Here’s all that has happened:

  • Rasmus Paludan had burned a copy of the Quran during a protest on January 21 outside the Turkish embassy in Stockholm. The protest on Saturday was approved by the Swedish police despite Turkey’s objections.

  • The burning of the holy book sparked protests in Turkey with demonstrators gathering outside Swedish Consulate in Istanbul. Protesters set Paludan’s photo on fire.

    A woman holds a Quran during a protest outside the Swedish consulate in Istanbul. (AP photo)

    They carried green flags featuring the Islamic proclamation of faith and banner that said “We condemn Sweden’s state-supported Islamophobia.”

    Protesters hold copies of the Quran in front of the Consulate General of Sweden in Istanbul. (AFP photo)
  • While Swedish leaders condemned the Quran-burning incident, they also defended their country’s broad definition of free speech.

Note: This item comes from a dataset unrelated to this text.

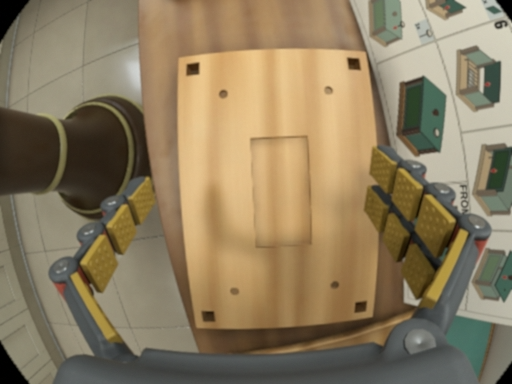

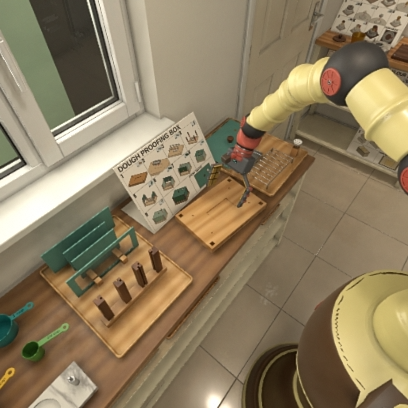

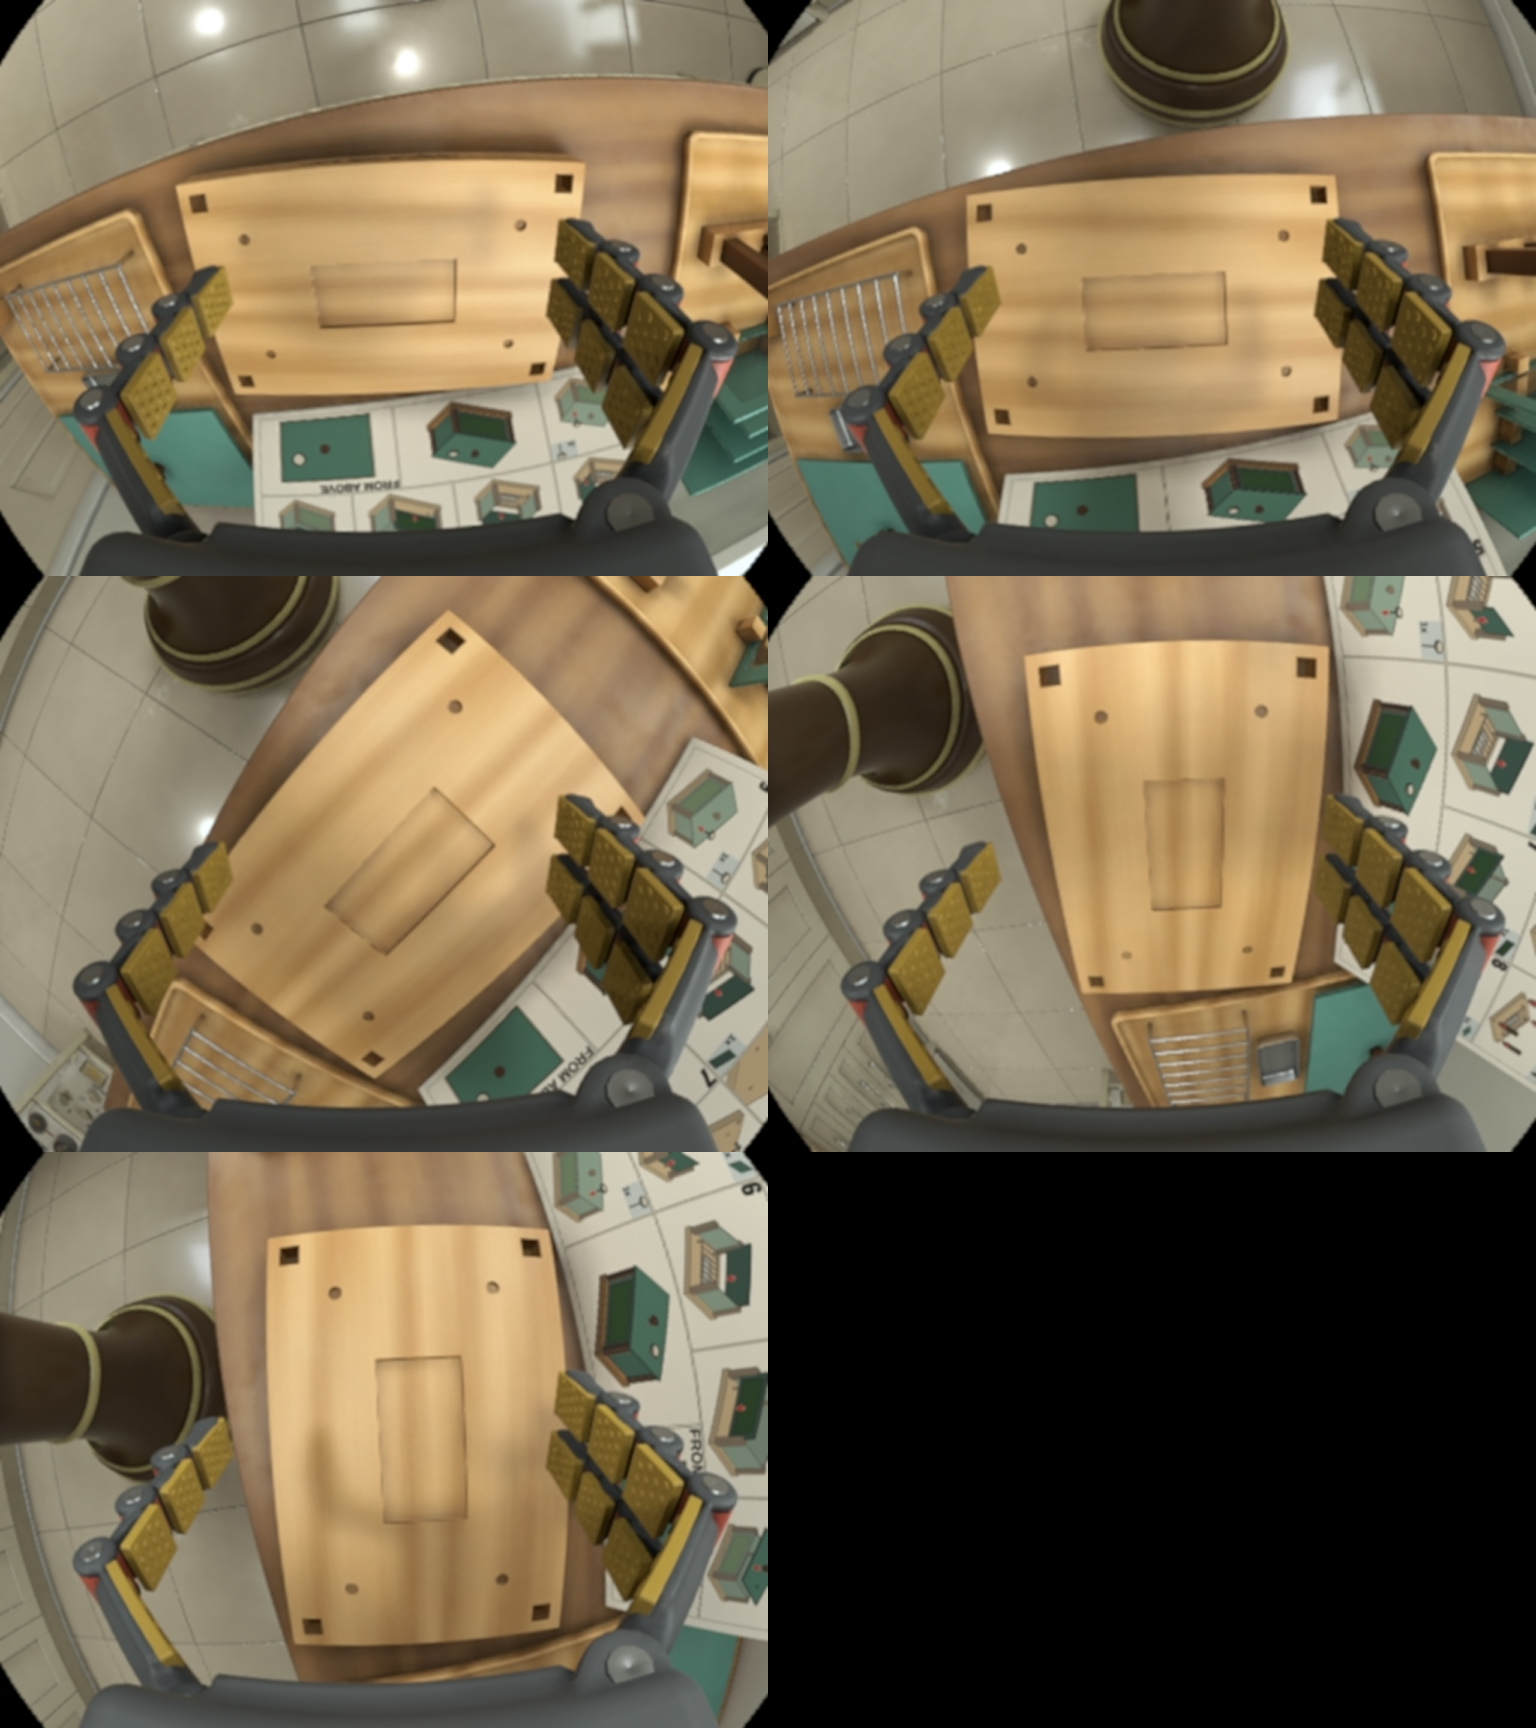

    Swedish Prime Minister Ulf Kristersson tweeted late Saturday that freedom of expression was crucial to democracy but added that “what is legal is not necessarily appropriate.”

    “Burning books that are holy to many is a deeply disrespectful act. I want to express my sympathy for all Muslims who are offended by what has happened in Stockholm today,” Kristersson said.

  • The Quran-burning incident and the subsequent protests reflect the tension between the two nations. On Monday, Turkish President Recep Tayyip Erdogan warned Sweden that it should not expect his backing to join NATO. Erdogan said the burning of the Quran was a “hate crime” that could not be defended by free speech.

  • Several Arab countries, including Saudi Arabia, Jordan and Kuwait, have denounced the Quran-burning incident in Stockholm.